E lo Spirito Santo? Secondo Boff, “nella dottrina comune, l’organizzazione ecclesiastica ha eliminato lo Spirito Santo. È attraverso di questa che lo Spirito agirebbe, dimenticando che, secondo san Paolo, lo Spirito è stato dato a tutti e ha distribuito i suoi carismi secondo il suo disegno, e non secondo l’approvazione della gerarchia”.

In altre parole, “è andato smarrito il carisma, il momento paolino (san Paolo è il principe della libertà cristiana). Ora, la chiesa ha il suo fondamento su entrambi gli apostoli: Pietro e Paolo”. Ed è proprio “il carisma ad attualizzare e innovare continuamente il messaggio di fronte ai mutamenti storici”.

Scriveva san Paolo: “Non spegnete lo Spirito” (1Ts 5,19). La Chiesa italiana lo saprà ascoltare?

 

3 risposte a “I tre poli della Chiesa “post Coronavirus””

  1. Francesca Vittoria vicentini ha detto:

    Un celebrante la messa di questa sera teletrasmessa nell’omelia ha rivelato un successo pastorale,di aver battezzato un adulto musulmano, il quale ha impiegato anni a conoscere Cristo.Alcuni che gli si erano rivolti a voler aprire una moschea gli avevano chiesto come poteva credere che Gesù fosse il Figlio di Dio.Molto più della frequentazione ai riti e orazioni vale saper mettere in pratica la Parola. Poter Rispondere alla domanda: chi crediamo Lui sia” significa conoscere Lui è il Padre, con l’aver fatto esperienza di vita nella sua Parola. Dar senso e corpo al credere, crea futuro per se e per il prossimo, essere il futuro del ieri è diventarlo già del domani.Non solo il coronavirus dunque ma tanti idoli minano le forze vitali e del corpo e dell’animo umano, sicche e anche per la volontà che si impone alla ragione di seguire lo Spirito che realizziamo l’amore cristiano.

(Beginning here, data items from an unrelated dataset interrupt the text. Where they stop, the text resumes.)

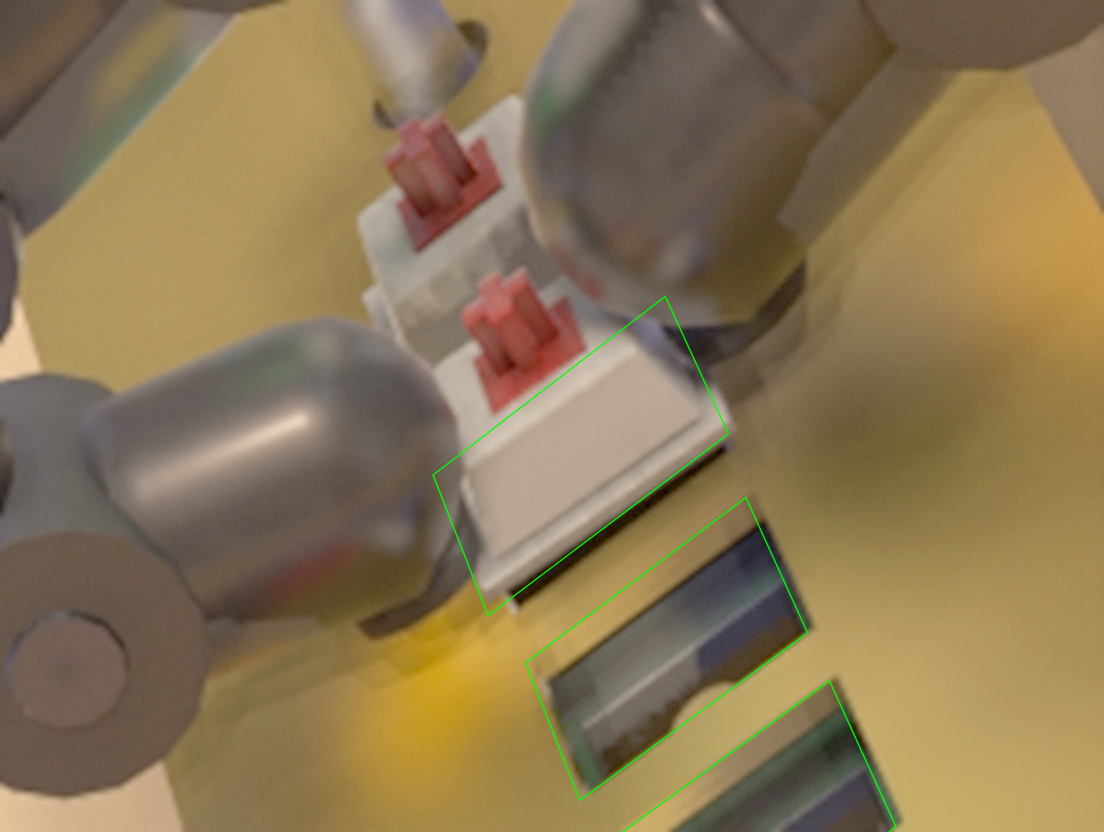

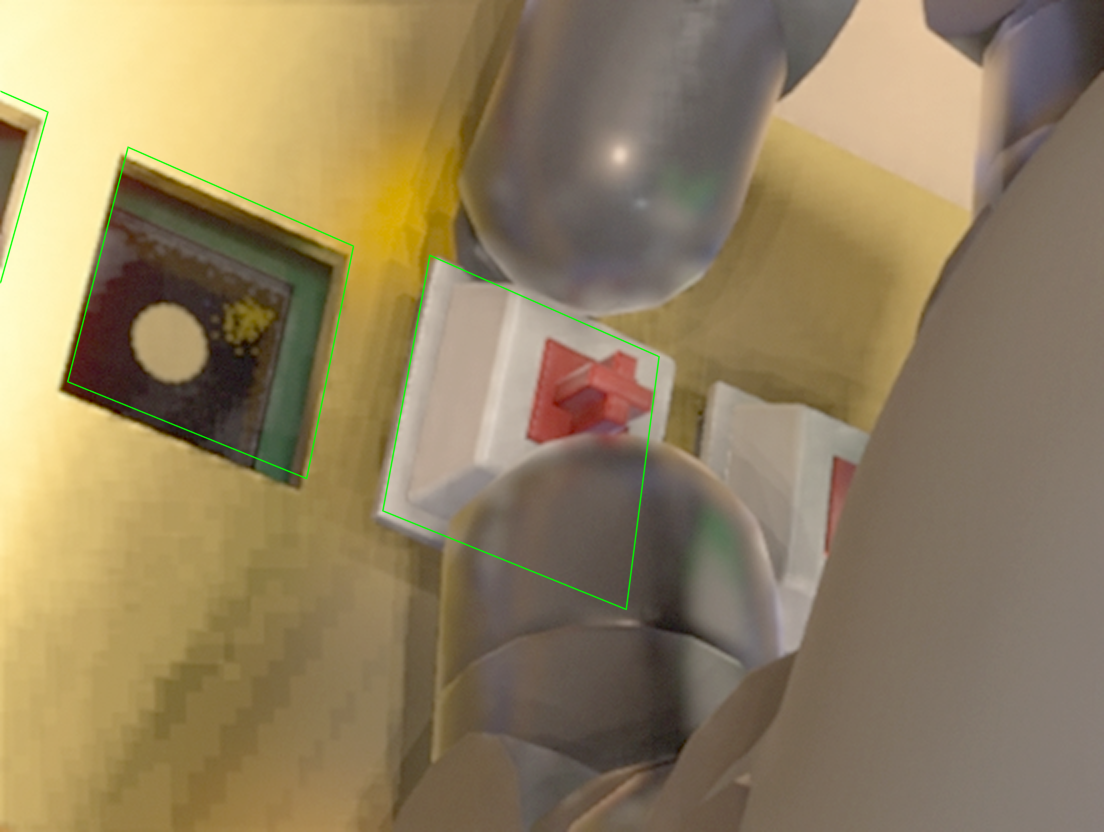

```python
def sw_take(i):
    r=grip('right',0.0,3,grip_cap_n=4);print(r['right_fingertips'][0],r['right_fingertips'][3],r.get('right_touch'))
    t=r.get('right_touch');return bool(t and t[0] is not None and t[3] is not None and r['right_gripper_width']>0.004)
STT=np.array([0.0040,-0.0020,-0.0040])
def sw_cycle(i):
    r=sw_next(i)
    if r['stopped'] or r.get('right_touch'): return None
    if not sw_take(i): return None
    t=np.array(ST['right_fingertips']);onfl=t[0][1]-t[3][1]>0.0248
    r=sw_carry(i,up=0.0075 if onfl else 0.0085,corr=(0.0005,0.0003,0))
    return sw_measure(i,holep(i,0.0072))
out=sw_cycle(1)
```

  2. BUTTIGLIONE PIETRO ha detto:

    Cerco di andare oltre le parole.
    Alla radice.
    Il richiamo allo Spirito.
    I.e. a DIO.
    Con COSA Lo abbiamo sostituito? Con noi stessi, anzi con la CC, la Gerarchia. Ma forse non abbiamo trascurato anche il Padre?! E Gesù, messo e visto SOLO in Croce e nell’Ostia.
    E la Parola? Grande assente.
    Anche in qs analisi.
    E l’assunto del Vat. II :
    CC=Popolo di Dio che fine che ruolo?
    Nei 4 invitati ai Sinodi??
    Oltre le parole. Con sano realismo.
    SE ci aspettiamo che cambi la testa e le forme della Gerarchia… 200 anni? bah..
    Deve essere il Popolo a cambiare loro. Dalla base. Dalla località.
    Tessere, come scrive benissimo Gil, UMANE RELAZIONI, fuori da Gerarchie, Parrocchie in sfacelo, Vescovi paludati delle proprie ricchezze. Ne siamo stufi.

  3. gilberto borghi ha detto:

    Citare Boff è una bella cartina di tornasole. Chi non ha alcuna intenzione di guardare al futuro e si rifugia nel passato immediatamente attaccherà, perchè teologo comunista, come se il comunismo gosse ancora qualcosa di reale.
    Ma nel merito il tradurrei, nella pastorale concreta, queste tre parole con altre tre.
    Contatto con Dio. Un operatote pastorale, prete o laico che sia dovrebbe far partire tutto da qui. Nelle nostre agende quanto tempo dedichiamo a questo?
    Relazione. Ogni operatore personale dovrebbe riempire la propria agenda con le relazioni quotidiane con le persone concrete che incontra.
    Annuncio. Non serve dire a tutti Dio ti ama. Serve avere il coraggio di condividere la propria esperienza di fede, ammesso che se ne abbia una, nelle relazioni umane coltivate quotidianemente.